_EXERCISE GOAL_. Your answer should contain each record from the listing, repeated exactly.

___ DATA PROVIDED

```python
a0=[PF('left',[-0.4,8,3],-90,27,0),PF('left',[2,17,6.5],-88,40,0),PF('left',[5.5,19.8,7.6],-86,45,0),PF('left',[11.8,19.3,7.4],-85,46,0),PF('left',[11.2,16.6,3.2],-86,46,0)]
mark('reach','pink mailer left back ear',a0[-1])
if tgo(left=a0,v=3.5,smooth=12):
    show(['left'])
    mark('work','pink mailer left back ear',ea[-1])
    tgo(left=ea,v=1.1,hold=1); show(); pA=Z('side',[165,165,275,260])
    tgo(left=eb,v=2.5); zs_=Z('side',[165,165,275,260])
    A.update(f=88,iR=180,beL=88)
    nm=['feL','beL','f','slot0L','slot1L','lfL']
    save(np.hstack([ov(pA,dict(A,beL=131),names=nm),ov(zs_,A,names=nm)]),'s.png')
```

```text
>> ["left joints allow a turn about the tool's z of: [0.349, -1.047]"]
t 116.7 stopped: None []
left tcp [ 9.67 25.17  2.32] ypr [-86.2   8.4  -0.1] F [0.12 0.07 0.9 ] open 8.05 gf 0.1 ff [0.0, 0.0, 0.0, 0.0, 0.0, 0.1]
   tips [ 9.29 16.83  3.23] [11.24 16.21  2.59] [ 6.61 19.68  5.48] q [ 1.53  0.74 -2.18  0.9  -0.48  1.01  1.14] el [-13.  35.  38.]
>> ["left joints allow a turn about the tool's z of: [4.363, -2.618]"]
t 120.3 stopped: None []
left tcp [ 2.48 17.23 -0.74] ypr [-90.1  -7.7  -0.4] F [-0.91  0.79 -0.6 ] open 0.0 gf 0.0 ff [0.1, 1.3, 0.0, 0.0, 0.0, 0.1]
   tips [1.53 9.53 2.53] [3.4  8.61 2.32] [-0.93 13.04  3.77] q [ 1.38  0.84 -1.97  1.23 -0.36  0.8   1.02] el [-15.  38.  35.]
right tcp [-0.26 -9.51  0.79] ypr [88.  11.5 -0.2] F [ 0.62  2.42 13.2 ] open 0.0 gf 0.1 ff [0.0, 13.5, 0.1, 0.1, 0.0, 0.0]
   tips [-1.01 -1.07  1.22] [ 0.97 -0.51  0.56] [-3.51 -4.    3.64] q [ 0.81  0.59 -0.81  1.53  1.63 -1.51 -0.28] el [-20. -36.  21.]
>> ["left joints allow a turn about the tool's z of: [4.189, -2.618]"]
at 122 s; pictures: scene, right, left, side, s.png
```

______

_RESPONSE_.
```python
a0=[PF('left',[-0.4,8,3],-90,27,0),PF('left',[2,17,6.5],-88,40,0),PF('left',[5.5,19.8,7.6],-86,45,0),PF('left',[11.8,19.3,7.4],-85,46,0),PF('left',[11.2,16.6,3.2],-86,46,0)]
mark('reach','pink mailer left back ear',a0[-1])
if tgo(left=a0,v=3.5,smooth=12):
    show(['left'])
    mark('work','pink mailer left back ear',ea[-1])
    tgo(left=ea,v=1.1,hold=1); show(); pA=Z('side',[165,165,275,260])
    tgo(left=eb,v=2.5); zs_=Z('side',[165,165,275,260])
    A.update(f=88,iR=180,beL=88)
    nm=['feL','beL','f','slot0L','slot1L','lfL']
    save(np.hstack([ov(pA,dict(A,beL=131),names=nm),ov(zs_,A,names=nm)]),'s.png')
```

```text
>> ["left joints allow a turn about the tool's z of: [0.349, -1.047]"]
t 116.7 stopped: None []
left tcp [ 9.67 25.17  2.32] ypr [-86.2   8.4  -0.1] F [0.12 0.07 0.9 ] open 8.05 gf 0.1 ff [0.0, 0.0, 0.0, 0.0, 0.0, 0.1]
   tips [ 9.29 16.83  3.23] [11.24 16.21  2.59] [ 6.61 19.68  5.48] q [ 1.53  0.74 -2.18  0.9  -0.48  1.01  1.14] el [-13.  35.  38.]
>> ["left joints allow a turn about the tool's z of: [4.363, -2.618]"]
t 120.3 stopped: None []
left tcp [ 2.48 17.23 -0.74] ypr [-90.1  -7.7  -0.4] F [-0.91  0.79 -0.6 ] open 0.0 gf 0.0 ff [0.1, 1.3, 0.0, 0.0, 0.0, 0.1]
   tips [1.53 9.53 2.53] [3.4  8.61 2.32] [-0.93 13.04  3.77] q [ 1.38  0.84 -1.97  1.23 -0.36  0.8   1.02] el [-15.  38.  35.]
right tcp [-0.26 -9.51  0.79] ypr [88.  11.5 -0.2] F [ 0.62  2.42 13.2 ] open 0.0 gf 0.1 ff [0.0, 13.5, 0.1, 0.1, 0.0, 0.0]
   tips [-1.01 -1.07  1.22] [ 0.97 -0.51  0.56] [-3.51 -4.    3.64] q [ 0.81  0.59 -0.81  1.53  1.63 -1.51 -0.28] el [-20. -36.  21.]
>> ["left joints allow a turn about the tool's z of: [4.189, -2.618]"]
at 122 s; pictures: scene, right, left, side, s.png
```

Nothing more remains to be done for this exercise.